Speaking on the ‘Innovating with Scott Amyx Show’ – named one of Forbes’ essential tech podcasts – Eric began by sharing how a background working for companies, including Nanomagnetics and Cambridge Display Technologies, had driven his passion for material sciences, and magnetic solutions in particular.
“Those experiences prepared me in a way that when I was approached to be the CEO at Endomag, [in 2010] I was really excited to go from a stable job at a multinational group to being the sole employee at a company and industry I didn’t know much about!”
Upon joining the team at Endomag, Eric and the company founders set out exploring the main challenges facing breast surgeons in their every day practices. They spoke with surgeons and radiologists across the UK and US to understand where the care pathway could be improved.
Initially they were told of the issues with staging breast cancer in the axilla, with the outdated method of axillary lymph node dissection still commonplace just over ten years ago – a method which involved removing a vastly excessive amount of lymph nodes to initially analyse if the cancer has spread.
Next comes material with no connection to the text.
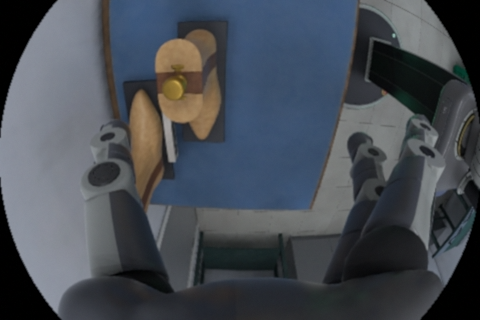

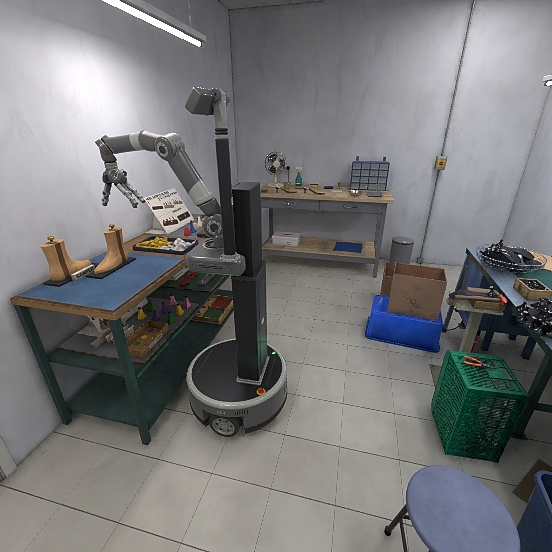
Fortunately, emerging research had identified a less invasive procedure – sentinel lymph node biopsy – where only the most likely nodes to contain a migrating cancer would be removed and analysed.
This was most commonly performed with the use of Technetium-99 and blue dye, however both of these had their drawbacks.
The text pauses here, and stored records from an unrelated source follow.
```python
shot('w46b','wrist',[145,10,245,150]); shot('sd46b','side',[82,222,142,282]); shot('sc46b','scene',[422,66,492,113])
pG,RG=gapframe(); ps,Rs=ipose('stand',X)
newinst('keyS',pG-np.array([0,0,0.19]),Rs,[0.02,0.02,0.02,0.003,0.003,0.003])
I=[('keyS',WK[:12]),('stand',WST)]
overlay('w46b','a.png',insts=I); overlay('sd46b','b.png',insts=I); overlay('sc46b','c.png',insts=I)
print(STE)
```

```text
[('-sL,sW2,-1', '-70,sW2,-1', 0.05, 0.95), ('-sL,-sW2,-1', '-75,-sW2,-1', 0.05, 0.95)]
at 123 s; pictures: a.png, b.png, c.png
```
“You had to do the injection pretty closely timed to surgery, otherwise the signal in the nodes you’re looking for with a geiger counter disappears. Magtrace solves a number of the problems – it gets rid of nuclear medicine, decreases patient radioactive exposure and decouples when the injection and surgery happen.”
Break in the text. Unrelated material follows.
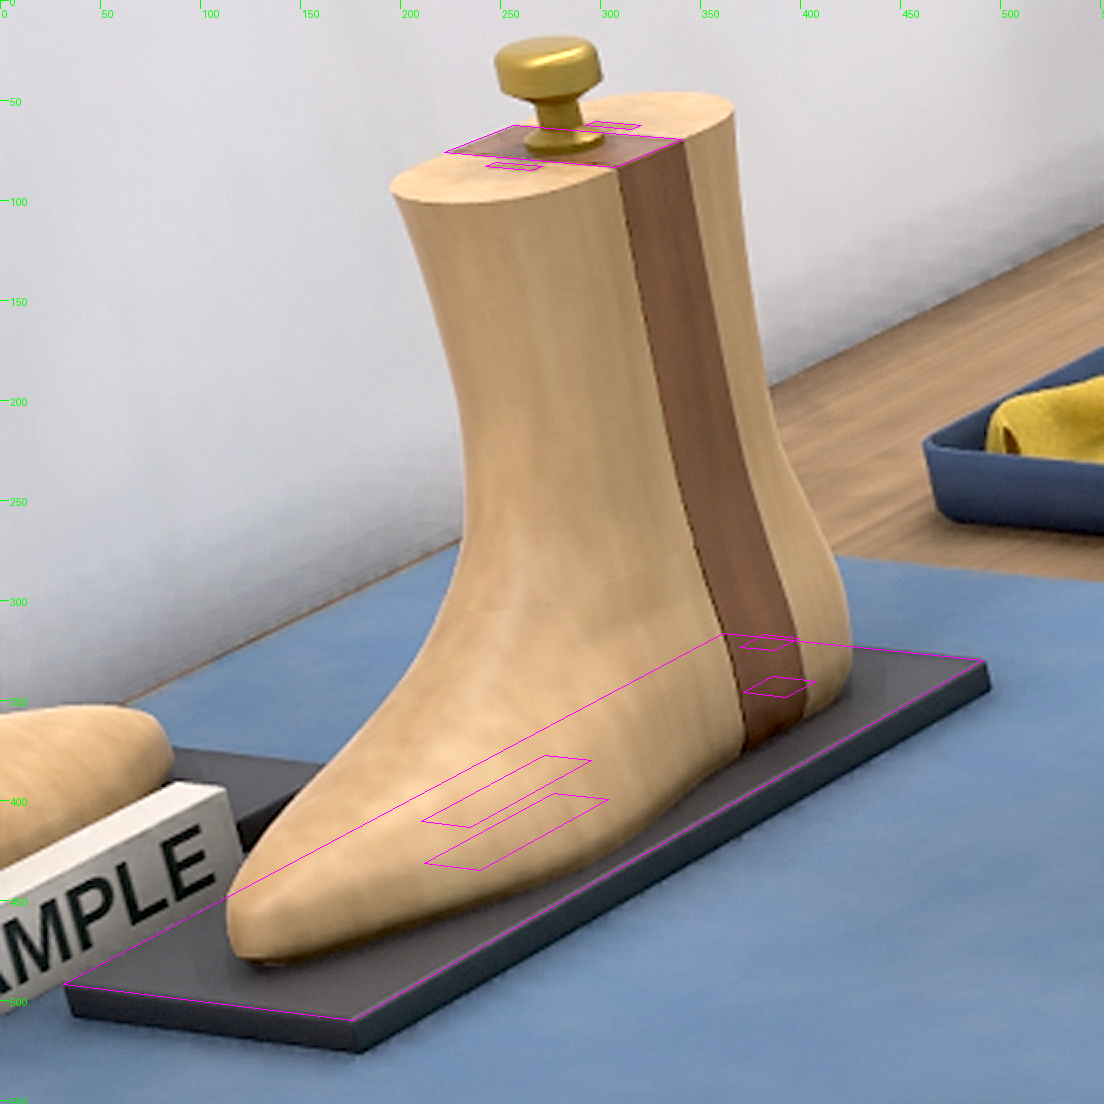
With adoption of Magtrace® rapidly growing around the world, Eric explained how the ever-growing Endomag team were keen to explore other ways in which they could improve the options available to patients.
So they returned to operating rooms to hear more from surgeons and radiologists and found that there was a common theme around the removal of tumors.
"They said 'we're still using wires - can't you make something better that's magnetic?"
The guidewire technique for removing tumors had been in existence for over 50 years and involved placing a hook in the site of the cancer, attached to a wire that protruded from the skin. Drawbacks to this include potential risk of infection, issues with patient scheduling and wire migration from the cancer site amongst many others.
In comparison, Eric explained how Magseed® had been created to achieve more accurate placement, no migration and flexibility in when the seed could be placed for breast care teams. Introduced in 2016, over 70,000 women worldwide have now received a better standard of breast cancer care with Magseed®.
Finally, Eric was asked about the key learnings he’d experienced throughout his time at the helm of Endomag. Among many major challenges, he told Scott how the complexities of bringing a medical device to market had taken him by surprise but provided him with a great understanding and respect for the regulatory process.
He also explained how the collaboration with industry had been something he had not encountered previously but had played a pivotal role in making products that serve the needs of both physicians and their patients.
“It’s about understanding what the customers need and then building the technology to address that problem.”
So what would Eric’s advice be to other leaders looking to grow their companies and continue to remain relevant in a fast-changing world?
"I've learnt that there's value in not being the smartest person in the room, but being the person who asks the right questions."